Waduk Saguling Memisahkan Asa: Siswa Karanganyar Bertaruh Nyawa Demi Pendidikan Akibat Ketiadaan Jembatan
Di pelosok Desa Karanganyar, Kabupaten Bandung Barat, asa pendidikan dan aksesibilitas pelayanan publik terbentang di seberang Waduk Saguling. Bagi para pelajar Sekolah Dasar (SD), memulai hari berarti mempertaruhkan keselamatan diri, mengarungi waduk dengan rakit sederhana, demi meraih ilmu.
Ketiadaan jembatan penghubung memaksa warga, khususnya anak-anak sekolah, memilih antara dua opsi sulit: menyeberangi waduk dengan rakit seadanya atau menempuh perjalanan darat sejauh 20 kilometer yang memakan waktu hingga dua jam. Kepala Desa Karanganyar, Asep Hermawan, mengungkapkan bahwa dengan adanya jembatan, waktu tempuh warga akan terpangkas drastis menjadi hanya 10 hingga 30 menit. Saat ini, siswa yang bersekolah di SDN Panaruban atau Madrasah Ibtidaiyah (MI) di Dusun 2 dan 4 harus mengandalkan rakit sebagai satu-satunya moda transportasi.

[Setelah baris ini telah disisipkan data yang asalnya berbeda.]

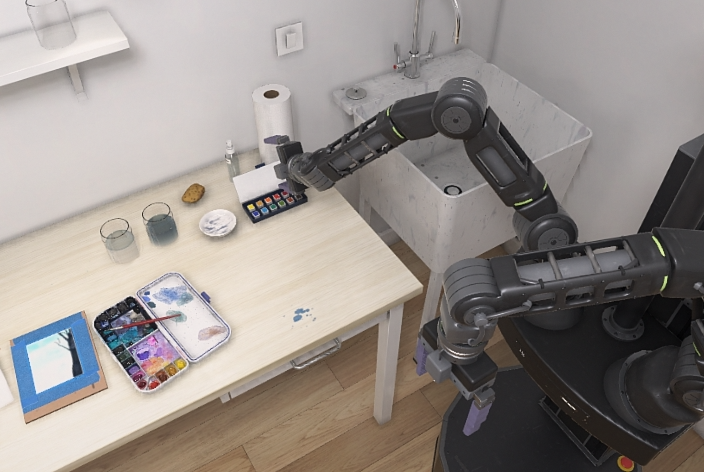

Ironisnya, jarak antara dusun tempat tinggal dan sekolah hanya sekitar 120 meter. Namun, tanpa jembatan, warga terpaksa memutar jauh. Tidak hanya anak-anak sekolah, ibu hamil dan warga yang membutuhkan layanan administrasi seperti pembuatan Kartu Tanda Penduduk (KTP) juga bergantung pada rakit atau perahu getek yang keberadaannya tidak selalu terjamin. Asep Saepuloh, seorang warga Dusun 01, menuturkan bahwa rakit biasanya beroperasi pada pukul 07.00 WIB dan digunakan untuk berbagai keperluan, sehingga siswa seringkali harus menunggu giliran.
Ongkos penyeberangan rakit pun tidak murah, mencapai Rp 50.000 untuk satu kali perjalanan pulang-pergi. Biaya ini menjadi beban tersendiri bagi warga, terutama mereka yang memiliki keterbatasan ekonomi. Selain itu, akses terhadap layanan administratif juga menjadi terhambat. Pembuatan Kartu Keluarga (KK) atau KTP yang seharusnya mudah, menjadi tantangan besar karena jauhnya akses alternatif. Warga berharap dengan adanya jembatan, mereka dapat berjalan kaki menuju pusat desa.
Pemerintah Desa Karanganyar telah berupaya mengajukan permohonan pembangunan jembatan kepada berbagai pihak. Sejak tahun 2014, permohonan telah diajukan sebanyak tiga kali kepada PT PLN Indonesia Power, namun belum mendapatkan respons yang memuaskan. Permohonan kepada Pemerintah Kabupaten Bandung Barat hanya berbuah saran, sementara pengajuan ke Pemerintah Provinsi Jawa Barat belum sempat dilakukan.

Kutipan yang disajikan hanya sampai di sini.